Your audit revealed the following information:

  1. The company completed the construction of a wing on the plant building on June 30. The service life of the building was not extended by this addition. The lowest construction bid received was $17,500, the amount recorded in the Buildings account. Company personnel constructed the addition at a cost of $16,000 (materials, $7,500; labor, $5,500; and overhead, $3,000).
  2. On August 18, $5,000 was paid for paving and fencing a portion of land owned by the company and used as a parking lot for employees. The expenditure was charged to the Land account.
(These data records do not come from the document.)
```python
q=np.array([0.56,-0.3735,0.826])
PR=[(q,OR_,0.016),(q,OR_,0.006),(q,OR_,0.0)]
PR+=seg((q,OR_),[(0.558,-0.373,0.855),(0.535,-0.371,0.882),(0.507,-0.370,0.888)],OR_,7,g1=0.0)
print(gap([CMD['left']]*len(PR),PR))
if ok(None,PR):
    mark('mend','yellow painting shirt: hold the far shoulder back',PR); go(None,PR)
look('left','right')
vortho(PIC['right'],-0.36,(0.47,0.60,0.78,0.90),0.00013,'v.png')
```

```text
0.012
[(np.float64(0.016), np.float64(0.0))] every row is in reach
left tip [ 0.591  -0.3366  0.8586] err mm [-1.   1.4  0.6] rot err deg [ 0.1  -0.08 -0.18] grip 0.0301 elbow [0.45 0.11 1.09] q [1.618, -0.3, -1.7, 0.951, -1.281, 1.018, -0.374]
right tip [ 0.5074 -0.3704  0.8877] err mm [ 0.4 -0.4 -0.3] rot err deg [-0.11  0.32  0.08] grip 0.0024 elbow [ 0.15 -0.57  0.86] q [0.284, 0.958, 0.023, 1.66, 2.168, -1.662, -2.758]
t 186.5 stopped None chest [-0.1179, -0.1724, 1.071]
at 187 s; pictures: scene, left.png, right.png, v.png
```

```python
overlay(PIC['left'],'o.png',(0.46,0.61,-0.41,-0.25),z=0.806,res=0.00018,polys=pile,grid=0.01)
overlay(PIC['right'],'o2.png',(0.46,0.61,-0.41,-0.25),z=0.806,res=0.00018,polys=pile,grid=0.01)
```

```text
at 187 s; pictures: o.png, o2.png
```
  3. The amount shown in the machinery and equipment asset retirement column represents cash received on September 5 upon disposal of a machine purchased in July 20X2 for $48,000. The chief accountant recorded depreciation expense of $3,500 on this machine in 20X6.
  4. Harbor City donated land and a building appraised at $100,000 and $400,000, respectively, to Holman Corporation for a plant. On September 1, the company began operating the plant. Since no costs were involved, the chief accountant made no entry for the above transaction.